The first six years in India were spent with a group of Indian Christian women who traveled the rural areas evangelizing.  In 1901, a terrified little girl destined to become a temple prostitute was brought to Amy's compound at Dohnavur.  The rest is history - HIStory.

One of my favorite biographies of her is Elisabeth Eliott's A Chance to Die.  Amy's life afforded others a chance to live and herself a chance to lay down her life and follow Him who laid down His life so that we could live.  She followed His holy example by becoming broken bread and poured out wine for all those she met.

Below are a few of my favorite Amy sayings.

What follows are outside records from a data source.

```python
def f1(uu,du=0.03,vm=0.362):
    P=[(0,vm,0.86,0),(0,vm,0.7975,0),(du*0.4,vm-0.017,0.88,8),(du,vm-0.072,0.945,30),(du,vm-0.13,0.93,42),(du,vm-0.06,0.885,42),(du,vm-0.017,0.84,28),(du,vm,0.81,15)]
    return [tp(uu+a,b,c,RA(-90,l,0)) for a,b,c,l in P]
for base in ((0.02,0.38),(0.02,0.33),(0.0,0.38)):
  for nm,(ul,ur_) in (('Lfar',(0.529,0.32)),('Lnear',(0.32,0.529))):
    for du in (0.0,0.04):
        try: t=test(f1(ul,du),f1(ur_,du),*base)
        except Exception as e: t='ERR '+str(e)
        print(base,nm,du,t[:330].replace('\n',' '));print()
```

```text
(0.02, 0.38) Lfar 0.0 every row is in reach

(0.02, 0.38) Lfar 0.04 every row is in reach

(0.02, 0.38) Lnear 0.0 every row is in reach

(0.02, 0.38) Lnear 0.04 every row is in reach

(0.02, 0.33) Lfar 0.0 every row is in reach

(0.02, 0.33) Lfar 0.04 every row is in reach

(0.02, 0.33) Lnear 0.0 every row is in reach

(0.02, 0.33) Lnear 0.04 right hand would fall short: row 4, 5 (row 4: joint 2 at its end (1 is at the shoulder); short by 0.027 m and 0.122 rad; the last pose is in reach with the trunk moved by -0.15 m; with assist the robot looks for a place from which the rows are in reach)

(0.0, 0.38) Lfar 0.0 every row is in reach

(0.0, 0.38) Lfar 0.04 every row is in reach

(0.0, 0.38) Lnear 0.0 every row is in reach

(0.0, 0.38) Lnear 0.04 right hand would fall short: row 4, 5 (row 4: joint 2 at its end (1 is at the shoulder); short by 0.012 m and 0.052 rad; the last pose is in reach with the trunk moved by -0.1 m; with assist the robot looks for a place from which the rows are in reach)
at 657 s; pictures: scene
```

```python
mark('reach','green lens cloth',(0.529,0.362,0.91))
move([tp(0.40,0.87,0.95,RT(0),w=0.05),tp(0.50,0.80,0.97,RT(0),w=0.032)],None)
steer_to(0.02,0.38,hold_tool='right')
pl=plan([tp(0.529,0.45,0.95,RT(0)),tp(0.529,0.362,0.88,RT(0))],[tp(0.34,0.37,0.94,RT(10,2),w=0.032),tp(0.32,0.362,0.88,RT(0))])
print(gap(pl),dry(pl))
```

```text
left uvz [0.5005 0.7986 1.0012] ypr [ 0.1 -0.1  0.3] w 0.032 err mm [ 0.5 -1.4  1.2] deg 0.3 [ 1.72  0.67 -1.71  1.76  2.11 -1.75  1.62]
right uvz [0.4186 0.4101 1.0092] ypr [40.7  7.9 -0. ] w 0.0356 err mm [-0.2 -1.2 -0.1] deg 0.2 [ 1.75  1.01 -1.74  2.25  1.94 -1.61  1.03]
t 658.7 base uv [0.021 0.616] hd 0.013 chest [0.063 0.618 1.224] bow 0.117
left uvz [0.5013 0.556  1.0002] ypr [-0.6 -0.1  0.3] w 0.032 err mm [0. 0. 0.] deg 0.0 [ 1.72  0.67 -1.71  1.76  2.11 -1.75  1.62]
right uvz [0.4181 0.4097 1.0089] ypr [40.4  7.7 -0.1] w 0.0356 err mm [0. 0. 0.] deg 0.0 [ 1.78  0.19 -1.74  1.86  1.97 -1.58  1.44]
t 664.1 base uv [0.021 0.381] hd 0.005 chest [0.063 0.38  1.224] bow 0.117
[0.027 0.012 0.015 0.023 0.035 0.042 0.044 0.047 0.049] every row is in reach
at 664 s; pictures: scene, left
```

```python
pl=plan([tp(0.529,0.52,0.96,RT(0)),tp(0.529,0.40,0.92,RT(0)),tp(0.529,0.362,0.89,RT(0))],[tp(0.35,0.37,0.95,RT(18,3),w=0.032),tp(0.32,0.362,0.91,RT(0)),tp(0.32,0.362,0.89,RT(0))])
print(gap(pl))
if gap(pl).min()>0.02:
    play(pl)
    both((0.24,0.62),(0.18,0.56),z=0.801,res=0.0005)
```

You can always give without loving,
but you can never love without giving.
 
It is a safe thing to trust Him to fulfill the desires which He creates.
 
We have all of eternity to celebrate the victories
but only a few short hours before sunset to win them.
 
Give me the love that leads the way,
the faith that nothing can dismay,
the hope no disappointments tire,
the passion that'll burn like fire.
Let me not sink to be a clod.
Make me Thy fuel, Flame of God.
 
 Satan is so much more in earnest than we are.
He buys up opportunity

while we are wondering how much it will cost.
 
A cup brimful of sweet water cannot spill
even one drop of bitter water
however suddenly it is jolted.
 
The pilgrim of love does not need a map or chart.
I know my road, and it leadeth to His heart.
 
God hold us to that which drew us first,
when the Cross was the attraction,
and we wanted nothing else.
 
Joys are always on their way to us.
They are always traveling to us through the darkness of the night.
There is never a night when they are not coming.
 
Let us not be surprised when we have to face difficulties.
When the wind blows hard on a tree, the roots stretch and grow stronger.
Let it be so with us.
Let us not be weaklings yielding to every wind that blows,
but strong in the spirit to resist.
 
Amy was definitely no weakling.  She faced her winds strong in the spirit to resist and died climbing and singing and smiling with her precious gems all around her.
 
God bless you and utterly satisfy your heart . . . with Himself.
~Amy



Adoption

Part 1

Many people that Lanny and I know have adopted children from China - at least six plus families, many of them multiple adoptions.  Whether they know it or not, they have been on our hearts and in our prayers during their adoption process.  We know how difficult that process can be because we tried unsuccessfully to adopt two little gems (Sudha and Mercy) from India thirty-five years ago. 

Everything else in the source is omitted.